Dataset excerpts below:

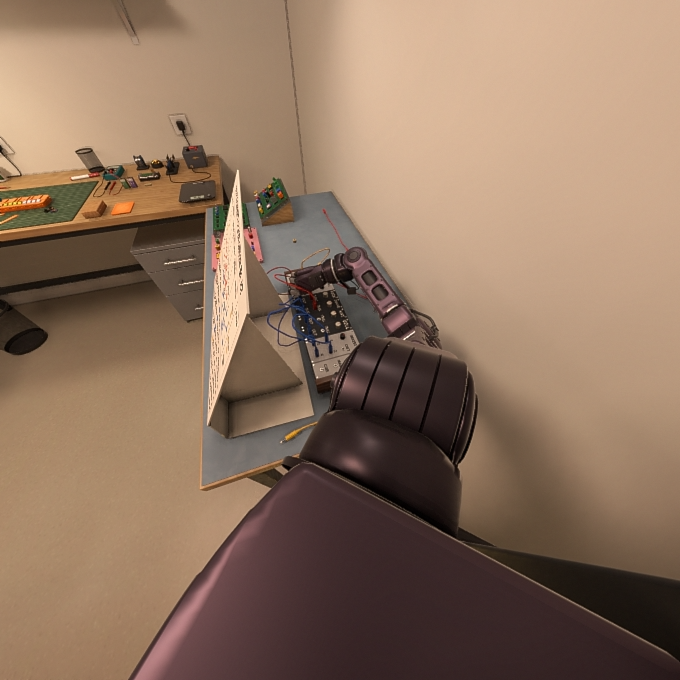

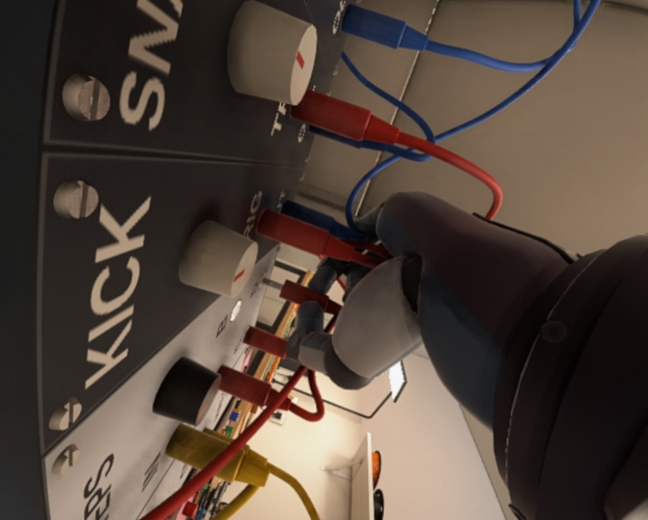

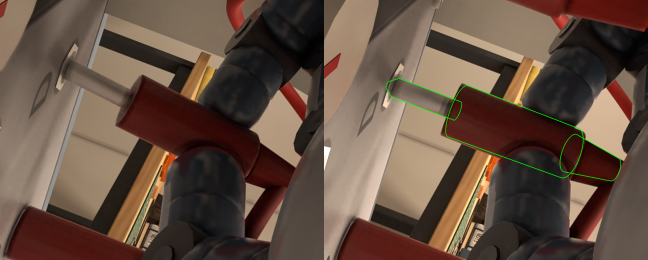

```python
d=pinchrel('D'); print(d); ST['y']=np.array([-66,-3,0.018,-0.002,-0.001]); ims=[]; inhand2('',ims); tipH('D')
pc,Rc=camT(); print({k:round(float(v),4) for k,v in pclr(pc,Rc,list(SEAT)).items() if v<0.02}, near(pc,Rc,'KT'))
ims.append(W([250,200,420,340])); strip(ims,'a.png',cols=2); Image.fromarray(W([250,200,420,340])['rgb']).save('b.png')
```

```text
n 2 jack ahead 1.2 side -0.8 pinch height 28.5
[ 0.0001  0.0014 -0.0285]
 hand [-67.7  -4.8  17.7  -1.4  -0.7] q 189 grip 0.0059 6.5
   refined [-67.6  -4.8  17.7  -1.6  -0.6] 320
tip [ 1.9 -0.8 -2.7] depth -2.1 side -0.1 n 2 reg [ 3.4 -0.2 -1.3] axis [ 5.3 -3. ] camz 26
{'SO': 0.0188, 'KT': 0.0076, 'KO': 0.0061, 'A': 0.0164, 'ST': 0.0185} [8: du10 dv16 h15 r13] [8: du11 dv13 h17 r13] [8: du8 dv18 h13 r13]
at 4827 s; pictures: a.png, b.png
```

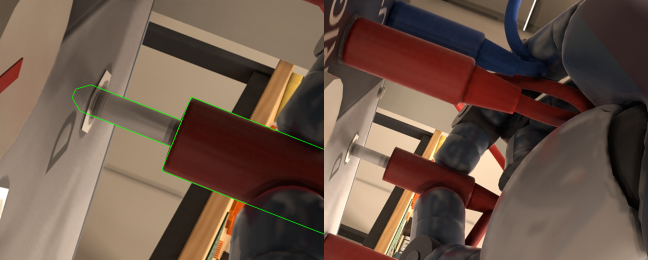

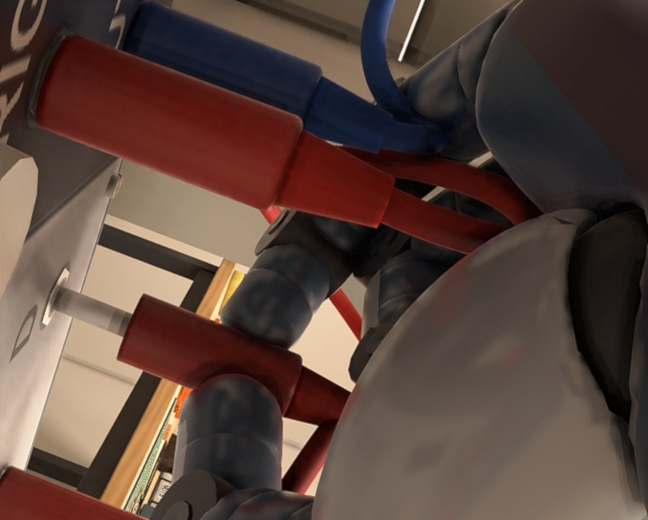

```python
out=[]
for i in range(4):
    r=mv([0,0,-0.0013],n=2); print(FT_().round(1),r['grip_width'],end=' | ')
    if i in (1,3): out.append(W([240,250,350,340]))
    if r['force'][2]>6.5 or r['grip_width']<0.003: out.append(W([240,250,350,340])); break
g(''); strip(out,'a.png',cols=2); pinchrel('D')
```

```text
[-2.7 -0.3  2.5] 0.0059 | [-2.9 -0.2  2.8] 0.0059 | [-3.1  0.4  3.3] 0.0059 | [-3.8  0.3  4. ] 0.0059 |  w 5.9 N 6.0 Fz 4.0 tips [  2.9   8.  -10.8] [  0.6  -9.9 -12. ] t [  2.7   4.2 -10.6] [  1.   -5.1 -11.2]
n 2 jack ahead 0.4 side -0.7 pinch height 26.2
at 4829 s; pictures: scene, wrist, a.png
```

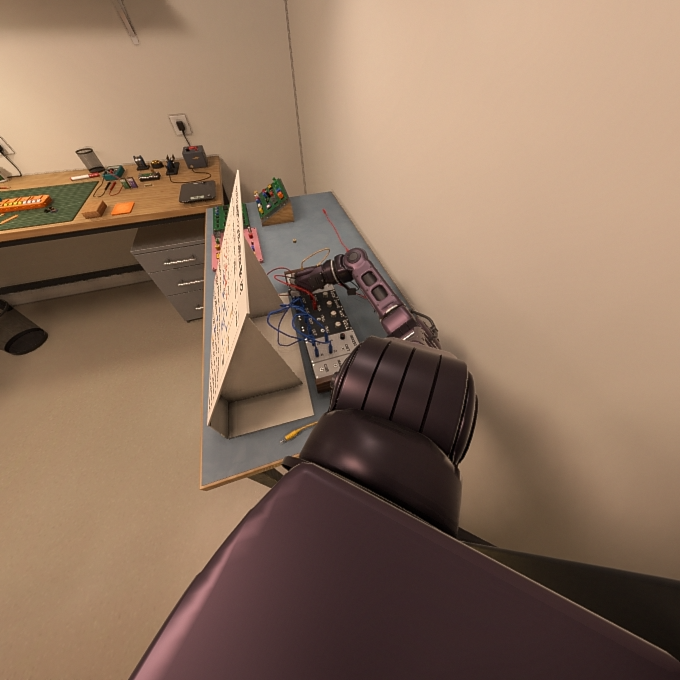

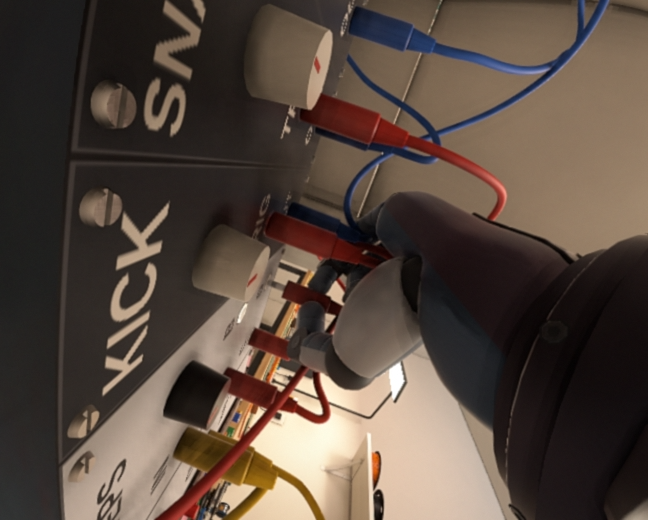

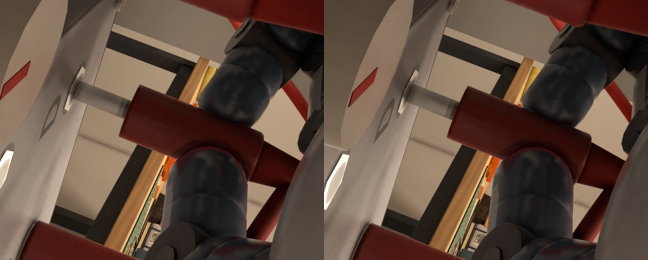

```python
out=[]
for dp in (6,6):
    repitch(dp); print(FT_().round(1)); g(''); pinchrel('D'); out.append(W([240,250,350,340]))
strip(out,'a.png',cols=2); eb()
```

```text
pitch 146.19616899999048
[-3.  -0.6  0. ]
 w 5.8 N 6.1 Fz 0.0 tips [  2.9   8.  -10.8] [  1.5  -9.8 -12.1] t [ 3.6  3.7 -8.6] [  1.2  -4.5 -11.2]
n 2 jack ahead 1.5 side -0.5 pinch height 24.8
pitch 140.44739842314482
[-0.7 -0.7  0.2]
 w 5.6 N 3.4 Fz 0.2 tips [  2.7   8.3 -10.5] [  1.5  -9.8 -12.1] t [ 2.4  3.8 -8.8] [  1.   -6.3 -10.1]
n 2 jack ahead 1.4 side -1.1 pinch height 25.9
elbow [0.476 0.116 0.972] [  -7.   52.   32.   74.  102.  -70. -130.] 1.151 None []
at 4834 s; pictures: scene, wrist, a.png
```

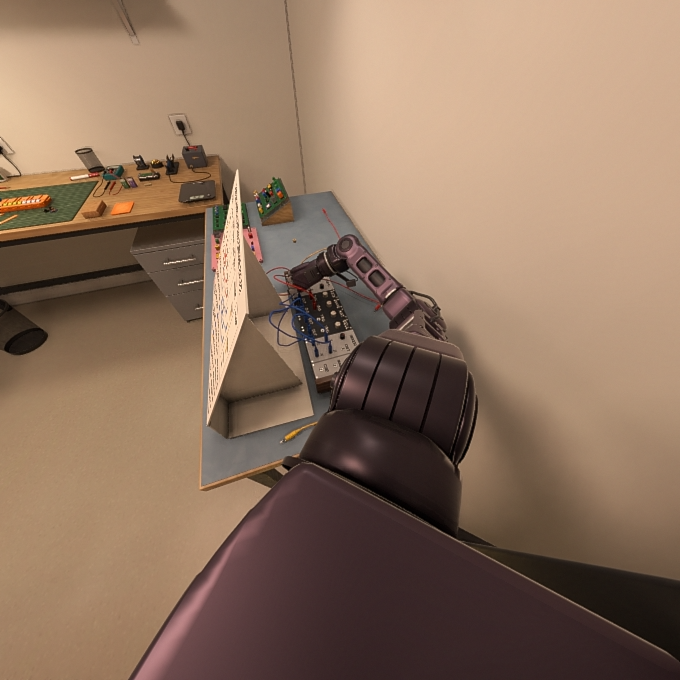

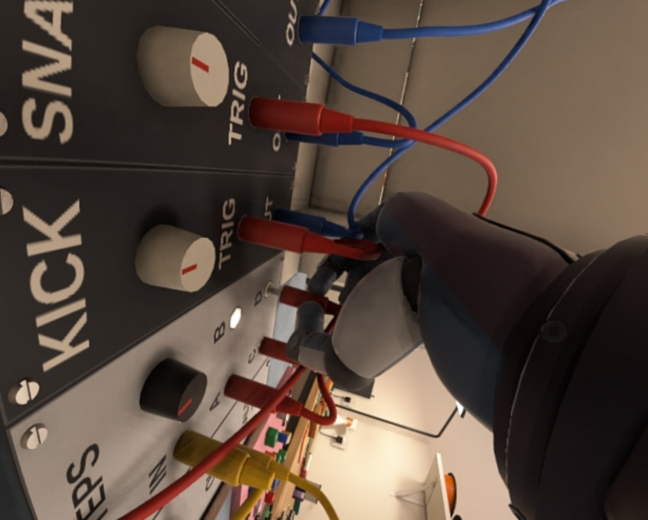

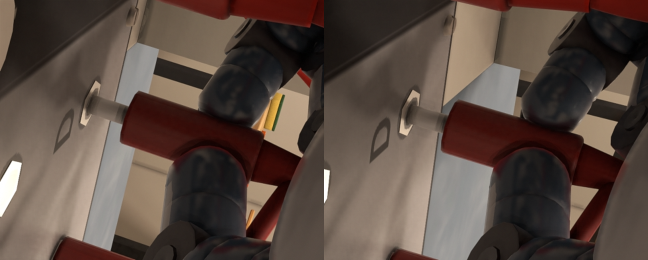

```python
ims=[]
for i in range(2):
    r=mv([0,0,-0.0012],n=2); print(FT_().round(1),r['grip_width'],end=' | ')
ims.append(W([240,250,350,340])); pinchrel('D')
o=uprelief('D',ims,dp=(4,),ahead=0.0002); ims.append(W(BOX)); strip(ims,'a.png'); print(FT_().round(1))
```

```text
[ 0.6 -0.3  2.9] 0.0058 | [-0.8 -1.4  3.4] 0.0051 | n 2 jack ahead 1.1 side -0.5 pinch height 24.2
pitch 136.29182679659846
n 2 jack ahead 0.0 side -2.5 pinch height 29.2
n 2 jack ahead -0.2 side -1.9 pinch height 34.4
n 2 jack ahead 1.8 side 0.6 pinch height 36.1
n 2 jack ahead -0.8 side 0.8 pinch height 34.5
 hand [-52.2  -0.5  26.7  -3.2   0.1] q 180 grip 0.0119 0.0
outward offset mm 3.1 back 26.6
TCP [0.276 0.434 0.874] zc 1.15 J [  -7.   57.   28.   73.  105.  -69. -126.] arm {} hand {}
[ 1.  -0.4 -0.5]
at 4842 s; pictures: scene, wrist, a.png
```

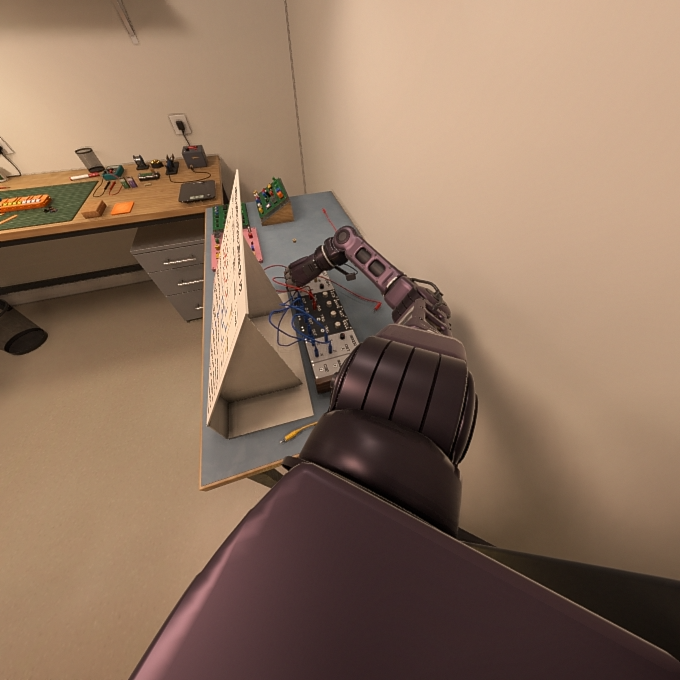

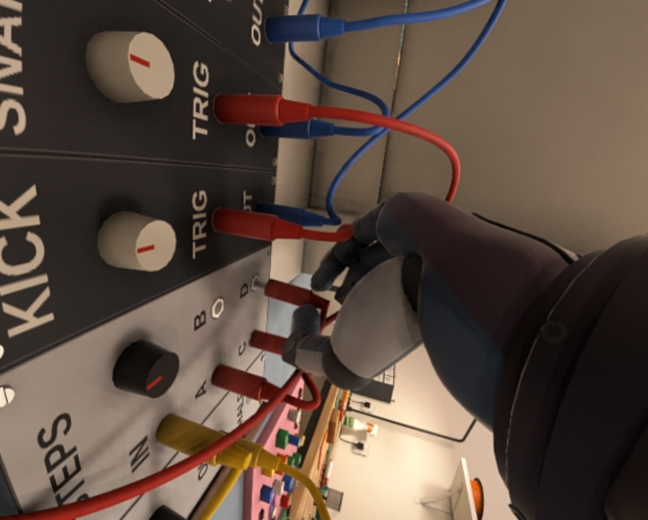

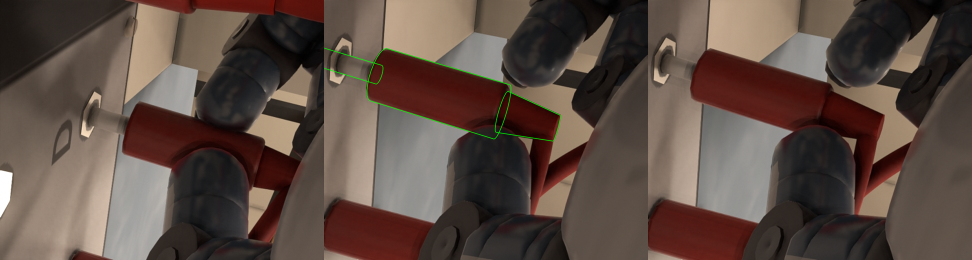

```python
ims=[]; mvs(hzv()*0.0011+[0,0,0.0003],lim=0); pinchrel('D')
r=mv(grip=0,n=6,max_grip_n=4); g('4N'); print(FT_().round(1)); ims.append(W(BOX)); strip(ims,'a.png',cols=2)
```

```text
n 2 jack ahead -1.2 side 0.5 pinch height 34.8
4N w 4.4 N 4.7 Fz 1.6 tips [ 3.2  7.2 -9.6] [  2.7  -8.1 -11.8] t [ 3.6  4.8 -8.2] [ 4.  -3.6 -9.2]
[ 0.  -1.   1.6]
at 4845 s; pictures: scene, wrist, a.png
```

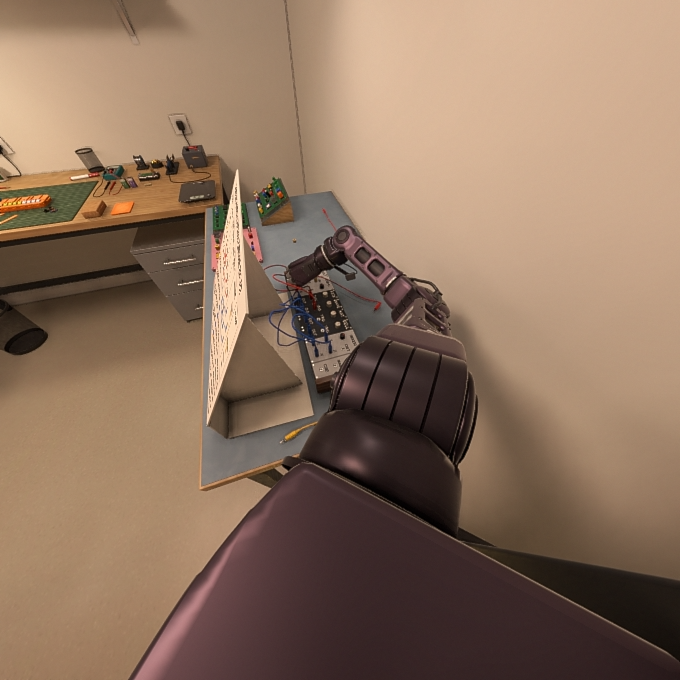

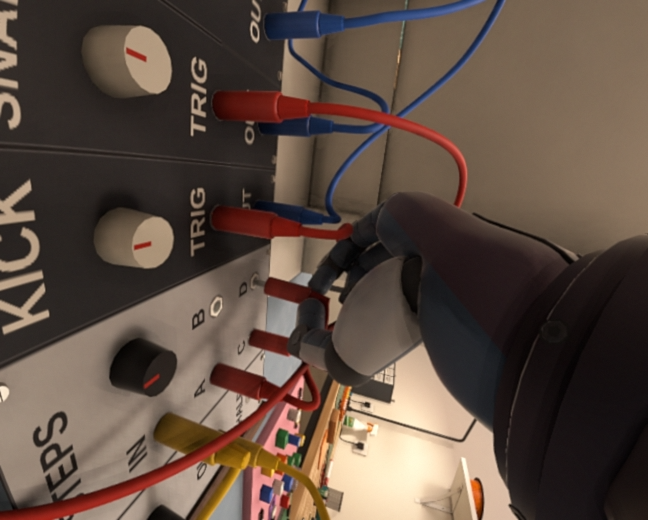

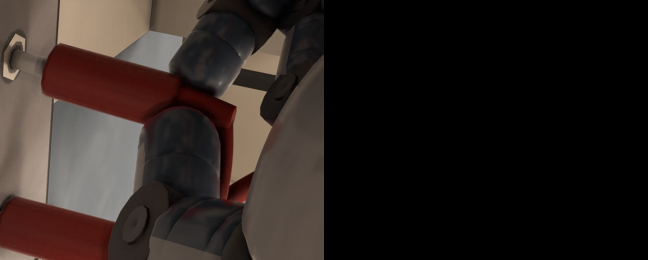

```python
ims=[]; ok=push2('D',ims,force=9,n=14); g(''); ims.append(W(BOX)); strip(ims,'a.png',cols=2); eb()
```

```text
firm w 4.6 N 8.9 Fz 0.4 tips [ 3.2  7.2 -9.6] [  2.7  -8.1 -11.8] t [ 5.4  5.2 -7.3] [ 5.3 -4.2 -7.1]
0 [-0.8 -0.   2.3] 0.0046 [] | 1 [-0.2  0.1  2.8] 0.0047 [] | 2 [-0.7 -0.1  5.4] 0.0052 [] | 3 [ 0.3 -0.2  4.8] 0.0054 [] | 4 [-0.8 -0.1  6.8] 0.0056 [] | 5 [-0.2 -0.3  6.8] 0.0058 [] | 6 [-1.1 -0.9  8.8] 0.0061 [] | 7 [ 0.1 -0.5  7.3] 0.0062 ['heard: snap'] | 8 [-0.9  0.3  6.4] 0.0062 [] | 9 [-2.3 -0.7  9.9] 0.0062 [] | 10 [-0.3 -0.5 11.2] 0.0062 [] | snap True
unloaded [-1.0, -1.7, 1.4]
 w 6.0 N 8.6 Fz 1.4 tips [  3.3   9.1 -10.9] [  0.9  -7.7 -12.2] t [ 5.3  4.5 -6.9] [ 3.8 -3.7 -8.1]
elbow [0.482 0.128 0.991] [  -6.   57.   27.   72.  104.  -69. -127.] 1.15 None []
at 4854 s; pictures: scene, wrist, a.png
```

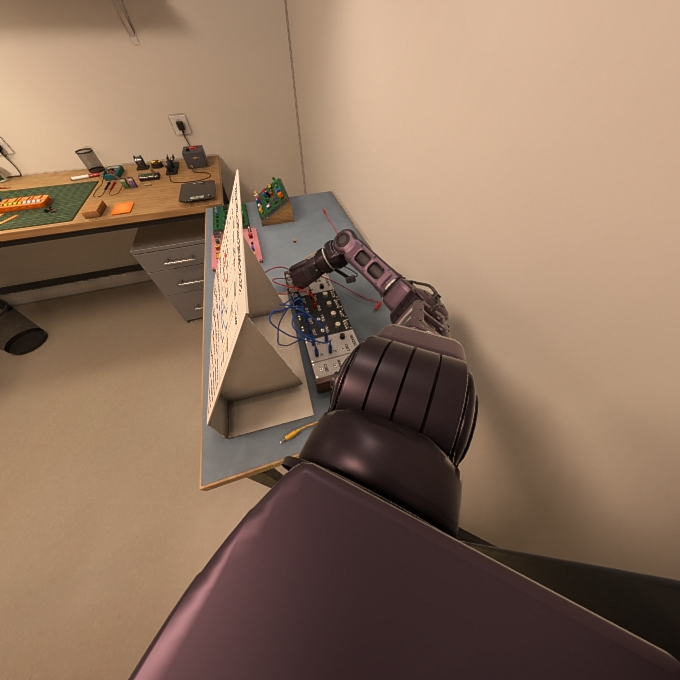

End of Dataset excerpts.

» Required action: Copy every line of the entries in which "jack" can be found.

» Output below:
n 2 jack ahead 1.2 side -0.8 pinch height 28.5
n 2 jack ahead 0.4 side -0.7 pinch height 26.2
n 2 jack ahead 1.5 side -0.5 pinch height 24.8
n 2 jack ahead 1.4 side -1.1 pinch height 25.9
[ 0.6 -0.3  2.9] 0.0058 | [-0.8 -1.4  3.4] 0.0051 | n 2 jack ahead 1.1 side -0.5 pinch height 24.2
n 2 jack ahead 0.0 side -2.5 pinch height 29.2
n 2 jack ahead -0.2 side -1.9 pinch height 34.4
n 2 jack ahead 1.8 side 0.6 pinch height 36.1
n 2 jack ahead -0.8 side 0.8 pinch height 34.5
n 2 jack ahead -1.2 side 0.5 pinch height 34.8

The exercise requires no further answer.